The strange man wrote something in the book, left it where it was before, and he walked away without saying anything else. Peter had left dumbfounded watching him walking parallel to the barbed wire. In a little while, he got lost behind a thicket.

Peter fell on the railing and almost collapsed. "Excellent! The guy has definitely written an awful report, and that means some days in prison for me. Goddamned officers!..." he growled.

Peter decided to go down the stairs and find out what this jackass had written. He checked around and cautiously began to descend step by step.

A question tormented his mind! "How the hell didn't I see him when I checked before I got in?" Calculating now the time someone would need to cross the clearing, Peter was sure that when he came out to check, the officer should be in the middle of it. "So, how the hell did I manage to miss him?"

At that moment, the moon came out of the clouds, and the light shone on the icy snow. For a second, it blinded him. When his eyes got used to the moonlight again, he noticed something that sent shivers down his spine. There were no footprints in the snow anywhere in the direction the man had gone. And when he looked more carefully, he saw that the only trails were his own and those of the previous guard.

"What the hell is going on here?" he whispered.

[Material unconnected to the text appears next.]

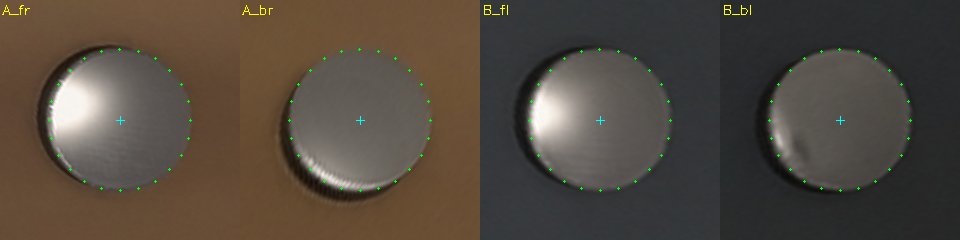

Peter bent to pick up the notebook. In the moonlight, he saw what the man had written.

***

The patrol soldiers ran like crazy when they heard Peter's screams. They found him in a state of shock, trembling all over, hitting his face with the notebook and shouting. They tried to calm him down, and it took them several minutes to dislodge the pad from his hands. They read the last report:

"My brother, why don't you take care of her? Why do you make her miserable? Don't forget what you have pledged.

Andreas".

Coming back to where you started is not the same as never leaving.